Tesla's stock run just beginning: Analyst

Shares of Tesla (TSLA) could more than double within the next three to four years, Dan Galves of Deutsche Bank said Wednesday.

"We feel like the company has a strong advantage in electric vehicles, and that's likely to be sustained over the long-term, so we see a lot of volume growth over the next few years and profitability being very strong," he said.

Shares of Tesla were up nearly 300 percent year to date.

Tesla was expected to release its second-quarter earnings report after the stock market close.

(Watch video: Is Tesla the next Amazon.com? )

On CNBC's " Fast Money ," Galves said that he was taking a long-term view on the stock, on which he held a $160 price target. (Read more below the video.)

"Our price target is based on earnings and volumes that aren't likely to come until near the end of the decade, once Tesla brings out its next-generation vehicle, which is a lower-priced vehicle," he added. "We base our valuation target on earnings, and three or four years from now we think that this company can do about $14 of EPS on 200,000 units near the end of the decade."

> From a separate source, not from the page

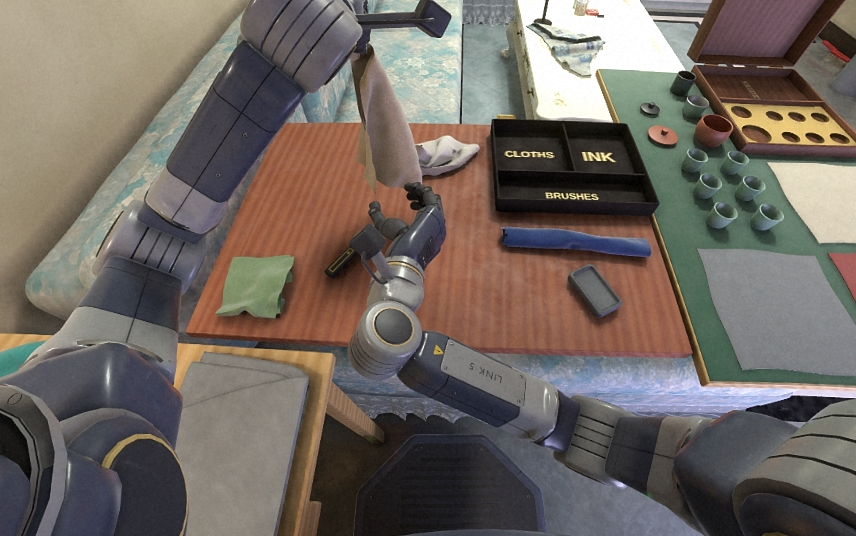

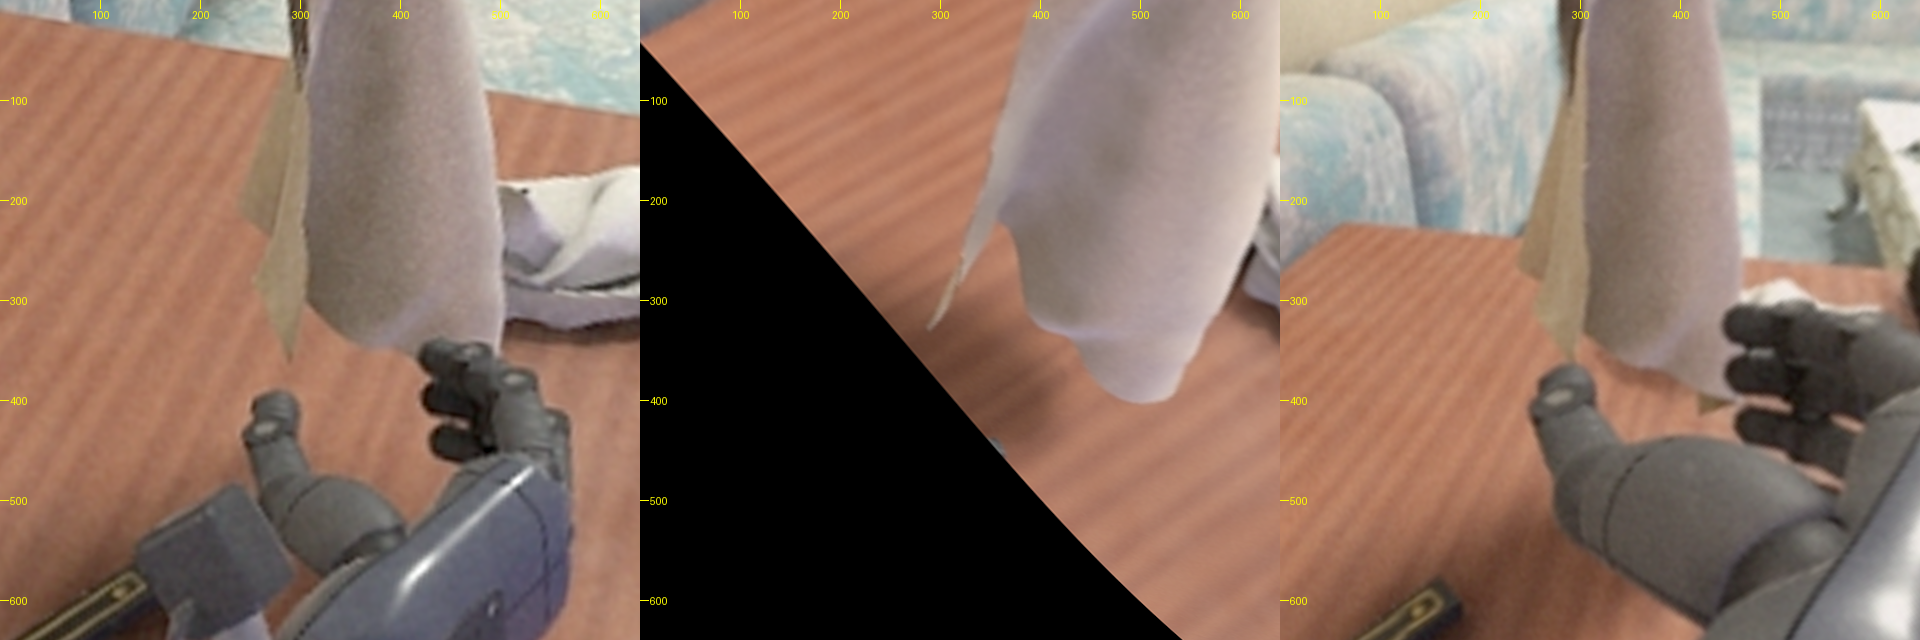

Galves added that sales of 200,000 automobiles would still only represent a small fraction of the potential market.

(Read more: 'China is screamingly cheap': JPM strategist )

"That's only one-quarter of 1 percent of the global automotive market, so we see a lot of growth past that because Tesla, we think, has brought out a vehicle that takes advantage of the inherent advantages in electric vehicles, and nobody else is doing that right now," he said.

In response to a question about why he had a "buy" rating on Telsa stock, Galves added that he was also bullish on General Motors (GM).

"But I think you have to look at the growth trajectory and profitability in this market," he said. "It's very difficult to find auto companies that can do margins that are above the average, well above the average, and we think that there's a lot of things about Tesla that's going to support that for a long time."